姚青将钥匙丢给骚猴儿,却禁止骚猴儿开门,她上前一步说道:“今儿个大当家的要放你们中一小我下山,想下山回家的就往前站。”
姚青凤眸微挑,面如冷霜,“啰嗦甚么!你就那么急着下山么?”
“快放开我!啊……”武岳阳杀猪般叫唤着挣扎。可山匪们哪管他,连扒带拽,又将武岳阳贴身小衣剥了,仍旧没有搜到甚么。
“砰!”一声枪响,一颗枪弹钻进门口的土里。何四等人当即止住步子,不敢稍动。
姚大脑袋微微点头,骚猴儿迷惑道:“大当家的……”
姚大脑袋气急取出盒子炮,“反了你了!今儿个我崩了你!”
姚大脑袋率一众山匪来到水牢门口。何四一伙人尽皆站起,警戒地看着众匪。武岳阳趁世人不重视,悄悄溜到水牢深处,躲在人群前面。
“还搜么?还搜么?你们这群天杀的棒老二!爷爷身上藏满了宝贝呐!”武岳阳骂骂咧咧地拾起衣服穿好。
姚大脑袋摸摸下巴,上高低下瞧了武岳阳几遍,见他身着藏青的门生装,固然浑身的褶皱,且沾满了灰尘,可仍然袒护不了他身上浓浓的墨客气。
“你们干甚么!”武岳阳缩胳膊蹬腿冒死挣扎。何四一伙人更是按捺不住,如果武岳阳身上的密信被搜出来,水牢里这一干人等再也不消希冀活着下山了,世人一齐涌向牢门。
“接着搜!”姚大脑袋收了盒子炮,插进腰间枪套。
武岳阳后撤躲过,骚猴儿那里肯放过,他失势不饶人,又一脚冲武岳阳小腹踢去。武岳阳早有防备,他不敢还手,又侧身躲过。

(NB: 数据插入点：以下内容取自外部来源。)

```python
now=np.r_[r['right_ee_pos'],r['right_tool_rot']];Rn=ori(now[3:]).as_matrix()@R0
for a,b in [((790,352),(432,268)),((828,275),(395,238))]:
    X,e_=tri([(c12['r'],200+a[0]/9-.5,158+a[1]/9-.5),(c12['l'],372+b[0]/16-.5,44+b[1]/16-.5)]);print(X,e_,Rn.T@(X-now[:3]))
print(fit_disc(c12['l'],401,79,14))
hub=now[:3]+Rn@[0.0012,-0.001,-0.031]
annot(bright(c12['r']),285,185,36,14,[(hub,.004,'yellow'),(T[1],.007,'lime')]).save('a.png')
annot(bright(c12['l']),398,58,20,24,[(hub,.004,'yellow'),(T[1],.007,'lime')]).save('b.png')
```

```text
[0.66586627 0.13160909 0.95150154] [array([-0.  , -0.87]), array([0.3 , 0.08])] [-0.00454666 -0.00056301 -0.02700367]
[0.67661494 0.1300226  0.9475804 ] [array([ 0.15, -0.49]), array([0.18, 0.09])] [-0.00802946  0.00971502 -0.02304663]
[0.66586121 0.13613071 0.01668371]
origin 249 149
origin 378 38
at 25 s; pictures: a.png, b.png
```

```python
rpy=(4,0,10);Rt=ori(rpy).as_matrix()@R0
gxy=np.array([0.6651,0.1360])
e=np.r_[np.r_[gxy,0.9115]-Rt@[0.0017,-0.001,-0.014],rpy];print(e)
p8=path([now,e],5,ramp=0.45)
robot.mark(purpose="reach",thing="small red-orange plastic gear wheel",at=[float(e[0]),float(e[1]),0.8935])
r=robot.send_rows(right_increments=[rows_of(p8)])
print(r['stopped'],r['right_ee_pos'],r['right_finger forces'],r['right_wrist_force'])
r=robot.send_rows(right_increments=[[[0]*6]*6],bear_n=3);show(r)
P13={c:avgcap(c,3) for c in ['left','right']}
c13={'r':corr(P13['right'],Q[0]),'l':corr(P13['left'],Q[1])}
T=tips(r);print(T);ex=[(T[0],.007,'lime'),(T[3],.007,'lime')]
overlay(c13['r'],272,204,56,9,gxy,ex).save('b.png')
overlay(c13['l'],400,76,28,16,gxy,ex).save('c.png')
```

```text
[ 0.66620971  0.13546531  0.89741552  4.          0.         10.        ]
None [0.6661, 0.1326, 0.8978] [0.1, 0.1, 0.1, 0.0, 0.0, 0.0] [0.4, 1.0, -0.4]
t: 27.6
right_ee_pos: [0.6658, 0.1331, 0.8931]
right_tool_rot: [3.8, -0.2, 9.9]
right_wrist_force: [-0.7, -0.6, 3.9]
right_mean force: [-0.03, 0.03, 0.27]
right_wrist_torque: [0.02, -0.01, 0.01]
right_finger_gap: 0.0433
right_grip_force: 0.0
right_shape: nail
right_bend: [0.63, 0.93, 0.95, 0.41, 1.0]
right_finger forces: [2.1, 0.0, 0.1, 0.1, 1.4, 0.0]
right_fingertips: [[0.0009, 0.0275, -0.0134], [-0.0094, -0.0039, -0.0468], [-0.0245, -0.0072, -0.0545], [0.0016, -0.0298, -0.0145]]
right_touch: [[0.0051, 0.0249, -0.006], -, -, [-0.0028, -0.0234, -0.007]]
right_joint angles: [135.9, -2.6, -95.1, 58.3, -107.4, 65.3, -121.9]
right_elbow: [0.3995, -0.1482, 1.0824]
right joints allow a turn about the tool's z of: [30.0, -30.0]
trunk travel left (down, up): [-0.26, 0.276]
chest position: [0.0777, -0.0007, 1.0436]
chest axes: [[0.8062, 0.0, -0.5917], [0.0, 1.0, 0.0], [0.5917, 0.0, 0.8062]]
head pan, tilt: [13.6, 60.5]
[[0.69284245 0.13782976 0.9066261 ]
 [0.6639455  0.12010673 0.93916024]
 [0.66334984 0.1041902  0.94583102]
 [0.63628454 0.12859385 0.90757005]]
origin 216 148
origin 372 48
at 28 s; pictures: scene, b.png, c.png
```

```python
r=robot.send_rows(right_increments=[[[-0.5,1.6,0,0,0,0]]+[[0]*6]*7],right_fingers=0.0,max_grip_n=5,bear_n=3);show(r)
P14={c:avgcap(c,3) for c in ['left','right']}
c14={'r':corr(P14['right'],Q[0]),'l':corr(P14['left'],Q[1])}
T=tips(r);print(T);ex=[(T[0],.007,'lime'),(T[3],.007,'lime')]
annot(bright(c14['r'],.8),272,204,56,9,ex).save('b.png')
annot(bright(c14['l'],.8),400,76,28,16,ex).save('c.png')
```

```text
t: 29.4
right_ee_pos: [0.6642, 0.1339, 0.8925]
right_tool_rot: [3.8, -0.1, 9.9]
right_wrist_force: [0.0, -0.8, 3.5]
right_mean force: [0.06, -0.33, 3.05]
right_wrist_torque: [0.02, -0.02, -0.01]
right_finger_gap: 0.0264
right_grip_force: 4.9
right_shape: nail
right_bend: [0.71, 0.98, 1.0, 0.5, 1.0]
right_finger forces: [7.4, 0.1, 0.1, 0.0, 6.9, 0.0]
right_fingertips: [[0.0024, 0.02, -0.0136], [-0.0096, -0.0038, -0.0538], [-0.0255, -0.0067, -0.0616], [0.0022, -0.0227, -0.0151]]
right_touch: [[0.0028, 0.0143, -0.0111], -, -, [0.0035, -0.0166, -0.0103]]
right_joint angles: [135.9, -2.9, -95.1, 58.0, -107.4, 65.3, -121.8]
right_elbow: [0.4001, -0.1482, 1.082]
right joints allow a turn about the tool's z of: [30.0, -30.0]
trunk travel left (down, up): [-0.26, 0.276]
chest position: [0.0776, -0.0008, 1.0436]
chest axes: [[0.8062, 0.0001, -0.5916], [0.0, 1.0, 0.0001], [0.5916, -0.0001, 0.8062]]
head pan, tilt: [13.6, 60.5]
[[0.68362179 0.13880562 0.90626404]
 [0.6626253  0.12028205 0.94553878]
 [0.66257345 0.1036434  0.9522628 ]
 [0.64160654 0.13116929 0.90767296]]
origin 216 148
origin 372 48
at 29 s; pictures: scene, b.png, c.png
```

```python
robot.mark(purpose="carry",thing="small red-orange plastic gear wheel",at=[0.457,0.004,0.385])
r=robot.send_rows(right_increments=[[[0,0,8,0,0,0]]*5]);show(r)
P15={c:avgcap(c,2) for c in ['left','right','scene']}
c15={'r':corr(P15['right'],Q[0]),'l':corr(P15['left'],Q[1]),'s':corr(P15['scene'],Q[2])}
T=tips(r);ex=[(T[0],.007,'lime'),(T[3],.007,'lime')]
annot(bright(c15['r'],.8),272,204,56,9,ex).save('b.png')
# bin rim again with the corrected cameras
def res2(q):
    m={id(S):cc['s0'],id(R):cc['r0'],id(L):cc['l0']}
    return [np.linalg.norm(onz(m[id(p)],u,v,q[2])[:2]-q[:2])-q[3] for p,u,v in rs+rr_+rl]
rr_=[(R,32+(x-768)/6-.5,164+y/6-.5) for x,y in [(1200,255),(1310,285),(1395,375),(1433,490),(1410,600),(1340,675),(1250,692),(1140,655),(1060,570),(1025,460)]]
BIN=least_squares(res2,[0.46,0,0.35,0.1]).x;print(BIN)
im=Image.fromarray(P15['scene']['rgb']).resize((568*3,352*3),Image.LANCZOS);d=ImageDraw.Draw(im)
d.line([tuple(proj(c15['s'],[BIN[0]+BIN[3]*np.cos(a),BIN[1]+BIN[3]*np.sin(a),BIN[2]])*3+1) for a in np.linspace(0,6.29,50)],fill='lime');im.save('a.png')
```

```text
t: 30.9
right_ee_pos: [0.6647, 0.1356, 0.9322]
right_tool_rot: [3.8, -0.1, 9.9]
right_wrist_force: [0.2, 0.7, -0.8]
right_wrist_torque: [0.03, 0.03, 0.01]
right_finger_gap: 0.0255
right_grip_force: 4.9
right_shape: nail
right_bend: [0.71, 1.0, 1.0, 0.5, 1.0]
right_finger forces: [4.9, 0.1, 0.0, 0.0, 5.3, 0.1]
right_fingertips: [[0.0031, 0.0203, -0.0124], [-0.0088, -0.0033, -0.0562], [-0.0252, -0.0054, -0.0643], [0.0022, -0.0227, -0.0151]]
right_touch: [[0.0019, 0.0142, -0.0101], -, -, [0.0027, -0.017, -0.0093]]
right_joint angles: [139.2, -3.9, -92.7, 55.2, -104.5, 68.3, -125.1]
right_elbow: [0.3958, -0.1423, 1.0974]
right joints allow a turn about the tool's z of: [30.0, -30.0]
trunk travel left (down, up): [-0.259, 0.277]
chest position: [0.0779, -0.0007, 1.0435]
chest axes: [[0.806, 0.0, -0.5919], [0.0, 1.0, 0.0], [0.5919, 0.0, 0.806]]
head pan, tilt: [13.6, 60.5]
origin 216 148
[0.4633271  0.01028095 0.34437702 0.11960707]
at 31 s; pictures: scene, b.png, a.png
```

“砰”地一枪,打在院门旁一颗青石上,将青石打掉一角。
武岳阳恐事情多变,不想迟延,扫一眼水牢中何四等人,又瞅一眼众匪,低头外院外疾走。
武岳阳嗅到一丝诡计的味道,他摇点头不肯上前。
葛师爷气喘吁吁地跟上来,帮着肖老疤往回拖谢老二,无法谢老二身强力壮,更借着酒劲,那里听劝,死活要找姚大脑袋给个说法。
“锁上!”姚大脑袋举着枪,黑洞洞的枪口冒着烟,直指何四。
“狠话我就不说了,你老子带兵去了火线,这一亩三分地可就成了俺们的地盘。你好好地将这封信送去,你还欢愉地做你的大少爷。山上的环境也别胡说,你们家可好找着呢。把他眼睛蒙上,送他下山!”姚大脑袋边说边不断地拍着腰间的枪套。
“下山去,把它捎给连合会管事的。”姚大脑袋将信扔到武岳阳跟前。
“你和他们不是一伙儿的?” 姚大脑袋问。
谢老二猛地将肖疤子的手甩开,他像座铁塔般,将院门堵得健壮。武岳阳不敢硬闯,冷静退到一边,冷眼旁观。
谢老二吃惊出了一身汗,顿时酒醒过来,不再胡乱言语。肖老疤和葛师爷趁机从速将他半搀半背弄回他的小屋去。
“你过来,有功德奉告你。”姚大脑袋招手道。
“在后边呐!”骚猴儿扒着牢门探着头,指着武岳阳大呼,“小兔崽子你再硬气!别躲在背面,过来!大当家的跟你说话!快他妈过来!”
武岳阳不敢胡说,他扣问式地看看何四,何四微微点头。
“开锁!”姚青催促道。
姚大脑袋从牢门裂缝看出来,摆布看了好一会,皱眉道:“犯羊角风的阿谁小伴计呢?”